Herr Gänger, die Vollversammlung der Redaktion hat fast vier Stunden gebraucht, bis sie sich zu einer Sistierung des Streiks entschliessen konnte. Weshalb dauerte das so lange?
Sebastian Gänger: Zunächst haben wir von der Redaktionskommission unsere Kollegen detailliert über das gestrige Vorgespräch informiert. Wir erläuterten, wie das Angebot des Verwaltungsrats genau aussieht. Danach gab es eine intensive Debatte, wie wir darauf reagieren sollen.
Worüber wurde diskutiert?
Die zentrale Frage war, ob das Angebot des Verwaltungsrats ausreicht, um den Streik zu unterbrechen. Manche empfanden die Bedingung – Sistierung des Streiks während der gesamten Verhandlungen – als Drohung. Diskutiert wurde auch, ob die Punkte, welcher der Verwaltungsrat zu diskutieren bereit ist, für uns ausreichen.
Was gab den Ausschlag für eine Sistierung?
Am Ende setzte sich folgende Sichtweise durch: Wenn sich die Türe für Verhandlungen nach tagelanger Funkstille geöffnet hat, wollen wir sie nicht zuschlagen. Deshalb unterbrechen wir den Streik und bereiten uns auf die Verhandlungen vor, die übernächste Woche am Dienstag 13. Februar beginnen.
Und worüber wird nun verhandelt?
Wir haben uns mit dem Verwaltungsrat auf vier Themen geeinigt, über die wir sprechen werden. Zunächst einmal fordern wir eine Sistierung des Stellenabbaus bis zum Ende der Verhandlungen. Ausserdem werden wir über die Grössenordnung des Abbaus reden. Nach unseren Berechnungen braucht es keine Streichung von 35 Vollzeitstellen, um die SDA finanziell zu stabilisieren.
Und die anderen Punkte?
Wir verlangen Verbesserungen im Sozialplan. Momentan sind zwei Millionen dafür vorgesehen, das ist in unseren Augen zu wenig. Wir wollen insbesondere Verbesserungen für die Härtefälle. Der Verwaltungsrat hat anerkannt, dass es solche gibt. Konkret heisst das: Redaktorinnen und Redaktoren über 60, welche entlassen werden, soll der Gang aufs Arbeitsamt erspart werden. Hier braucht es eine Übergangslösung bis zum Rentenalter. Zu guter Letzt muss der Verwaltungsrat anerkennen, dass die SDA mit dem Basisdienst einen Service public zur Verfügung stellt. CEO Markus Schwab hatte das in Abrede gestellt.

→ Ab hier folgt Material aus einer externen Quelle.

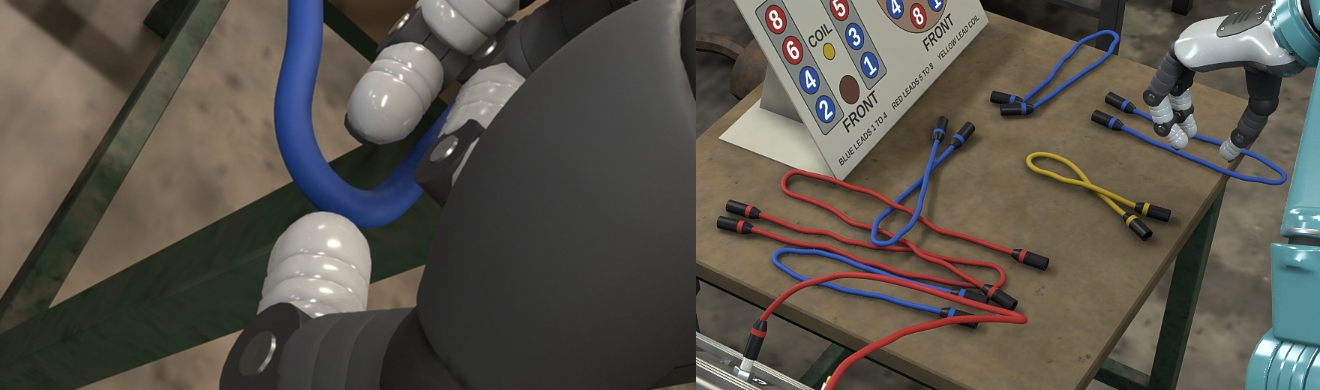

Sollten die Verhandlungen nicht zu Ihrer Zufriedenheit verlaufen: Hätte die Redaktion überhaupt noch die Kraft und den Willen, erneut zu streiken?
Wie sich die Redaktion je nach Verhandlungsverlauf entscheidet, kann ich nicht vorwegnehmen. Was ich mit Sicherheit sagen kann: Dieser Streik hat uns zusammengeschweisst und als Redaktion gestärkt. Ich hätte am Anfang nie geglaubt, dass der Streik von einer so grossen Mehrheit getragen wird. Unser Streik ist keine «Begleitmusik» mehr, wie sich CEO Markus Schwab ausgedrückt hatte. Ich glaube deshalb nicht, dass uns die Kraft ausgehen würde.
Die Verhandlungen beginnen erst übernächste Woche – in der geschwätzigen Medienbranche eine halbe Ewigkeit. Besteht nicht die Gefahr, dass die jetzige Einigung sabotiert wird?
Natürlich werden wir die Medienberichterstattung und die Äusserungen der Mitglieder des Verwaltungsrats aufmerksam verfolgen. Mit dem heutigen Communiqué des Verwaltungsrats sind wir zufrieden. Ich hoffe natürlich, es gibt jetzt keine Störfeuer. Auf Redaktionsseite werden wir nun erstmal durchatmen und uns dann in Ruhe auf die Verhandlungen vorbereiten.
Hand aufs Herz: Heute ist der erste Streik in der Geschichte der SDA zu Ende gegangen.
Das ist falsch. Unser Streik ist bloss suspendiert. Am Abend des ersten Verhandlungstags wird die Redaktion über die Ergebnisse der Gespräche informiert. Je nach Ausgang legen wir die Arbeit dann wieder nieder. Aber wir hoffen natürlich auf einen positiven Verlauf.